Aux termes des dispositions de l’article R. 5221-21 du code du travail « Les éléments d'appréciation mentionnés au 1° de l'article R. 5221-20 ne sont pas opposables lorsque la demande d'autorisation de travail est présentée au bénéfice de : 1° L'étranger visé au deuxième alinéa de l'article L. 233-4 du code de l'entrée et du séjour des étrangers et du droit d'asile ou au premier alinéa de l'article L. 421-4 du même code lorsque l'emploi sollicité figure sur l'une des listes visées par ces dispositions ; (…) ». Aux termes de l’article R. 5221-20 du même code : « L'autorisation de travail est accordée lorsque la demande remplit les conditions suivantes : 1° S'agissant de l'emploi proposé : a) Soit cet emploi relève de la liste des métiers en tension prévue à l'article L. 421-4 du code de l'entrée et du séjour des étrangers et du droit d'asile et établie par un arrêté conjoint du ministre chargé du travail et du ministre chargé de l'immigration ; b) Soit l'offre pour cet emploi a été préalablement publiée pendant un délai de trois semaines auprès des organismes concourant au service public de l'emploi et n'a pu être satisfaite par aucune candidature répondant aux caractéristiques du poste de travail proposé ».

Aux termes de l’article L. 426-22 du code de l’entrée et du séjour des étrangers et du droit d’asile : « L’étranger âgé de dix-huit à trente ans qui est accueilli temporairement dans une famille d'une nationalité différente et avec laquelle il ne possède aucun lien de parenté, dans le but d'améliorer ses compétences linguistiques et sa connaissance de la France en échange de petits travaux ménagers et de la garde d'enfants, et qui apporte la preuve soit qu'il dispose d'une connaissance de base de la langue française, soit qu'il possède un niveau d'instruction secondaire ou des qualifications professionnelles, se voit délivrer une carte de séjour temporaire portant la mention " jeune au pair " d'une durée d'un an. / Cette carte est renouvelable une fois. (…) ».

Mme A... B... est entrée en France munie d’un visa long séjour valant titre de séjour portant la mention « jeune au pair ». Elle a sollicité, par l’intermédiaire du site « démarches simplifiées », un rendez-vous pour un changement de statut et la délivrance d’un titre de séjour en qualité de salariée.

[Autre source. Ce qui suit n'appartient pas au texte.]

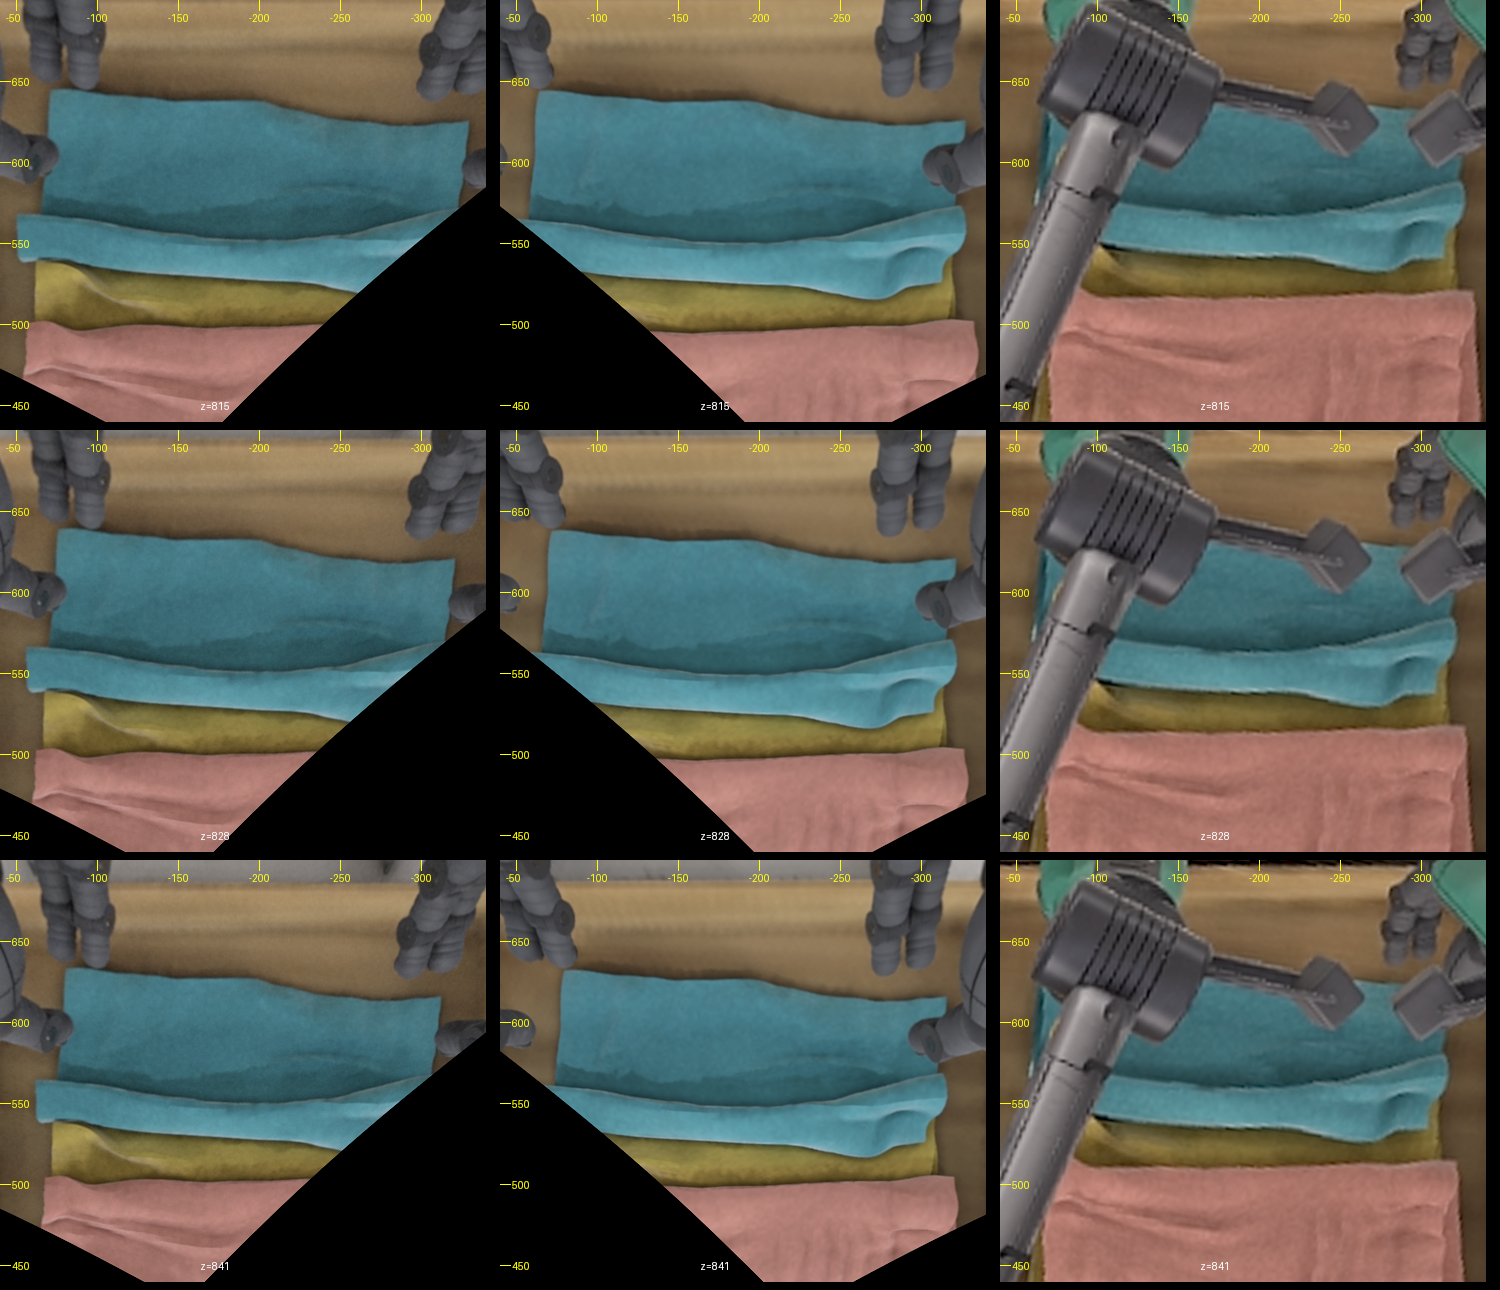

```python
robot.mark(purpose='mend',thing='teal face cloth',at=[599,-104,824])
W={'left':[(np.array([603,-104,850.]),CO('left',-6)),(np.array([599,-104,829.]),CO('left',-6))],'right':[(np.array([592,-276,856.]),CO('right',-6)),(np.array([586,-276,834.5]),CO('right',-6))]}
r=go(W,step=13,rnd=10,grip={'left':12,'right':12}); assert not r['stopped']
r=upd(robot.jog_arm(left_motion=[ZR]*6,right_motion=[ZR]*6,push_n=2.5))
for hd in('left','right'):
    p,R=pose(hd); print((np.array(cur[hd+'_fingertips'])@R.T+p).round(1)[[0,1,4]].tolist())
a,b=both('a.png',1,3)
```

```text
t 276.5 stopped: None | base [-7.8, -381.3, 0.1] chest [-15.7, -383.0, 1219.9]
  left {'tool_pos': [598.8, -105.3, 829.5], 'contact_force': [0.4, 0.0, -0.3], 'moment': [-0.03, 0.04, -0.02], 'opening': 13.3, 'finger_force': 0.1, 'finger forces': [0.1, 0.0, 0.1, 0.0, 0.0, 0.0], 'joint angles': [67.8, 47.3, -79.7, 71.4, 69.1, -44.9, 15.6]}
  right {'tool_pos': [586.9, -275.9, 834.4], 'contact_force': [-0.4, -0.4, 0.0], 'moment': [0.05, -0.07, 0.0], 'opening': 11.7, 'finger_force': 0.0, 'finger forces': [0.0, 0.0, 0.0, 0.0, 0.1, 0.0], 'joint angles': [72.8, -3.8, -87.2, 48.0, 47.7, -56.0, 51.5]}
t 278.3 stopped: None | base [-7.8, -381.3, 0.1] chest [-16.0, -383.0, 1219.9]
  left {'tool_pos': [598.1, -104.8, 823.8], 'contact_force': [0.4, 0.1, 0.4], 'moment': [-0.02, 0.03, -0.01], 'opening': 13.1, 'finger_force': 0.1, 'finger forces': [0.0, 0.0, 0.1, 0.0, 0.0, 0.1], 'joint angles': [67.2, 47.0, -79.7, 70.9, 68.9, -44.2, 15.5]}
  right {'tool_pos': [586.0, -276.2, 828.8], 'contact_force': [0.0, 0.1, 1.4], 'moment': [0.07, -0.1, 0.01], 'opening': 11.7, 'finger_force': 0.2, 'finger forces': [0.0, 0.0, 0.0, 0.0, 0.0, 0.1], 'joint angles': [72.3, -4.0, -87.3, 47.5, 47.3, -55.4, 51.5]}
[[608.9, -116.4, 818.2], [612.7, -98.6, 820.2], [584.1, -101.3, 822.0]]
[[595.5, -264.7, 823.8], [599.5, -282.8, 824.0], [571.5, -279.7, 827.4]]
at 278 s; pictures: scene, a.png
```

Elle a été munie d’un récépissé, le 17 septembre 2025. Elle a, en parallèle, par l’intermédiaire de son employeur, sollicité une autorisation de travail en qualité d’employée familiale de maison. Pour refuser à Mme A... B... le bénéfice d’une autorisation de travail, par décision du 7 novembre 2025, le préfet de l’Essonne s’est fondé sur la circonstance qu’elle n’était pas titulaire d’un titre de séjour lui permettant de solliciter une demande d’autorisation de travail.

En l’état de l’instruction, aucun des moyens susvisés invoqués par Mme A... B... n’est de nature à créer un doute sérieux quant à la légalité de la décision de rejet de sa demande d’autorisation de travail. L’une des deux conditions prévues par l’article L. 521-1 du code de justice n’étant pas remplie, il y a lieu de rejeter la requête en toutes ses conclusions, par application de l’article L. 522-3 du code de justice administrative, sans qu’il soit besoin d’examiner la condition tenant à l’urgence.


O R D O N N E :


Article 1er : La requête de Mme A... B... est rejetée.

Article 2 : La présente ordonnance sera notifiée à Mme C... A... B....


Fait à Versailles, le 18 décembre 2025.


La juge des référés,



C. Mathou


La République mande et ordonne à la préfète de l’Essonne en ce qui la concerne ou à tous commissaires de justice à ce requis en ce qui concerne les voies de droit commun contre les parties privées, de pourvoir à l’exécution de la présente ordonnance.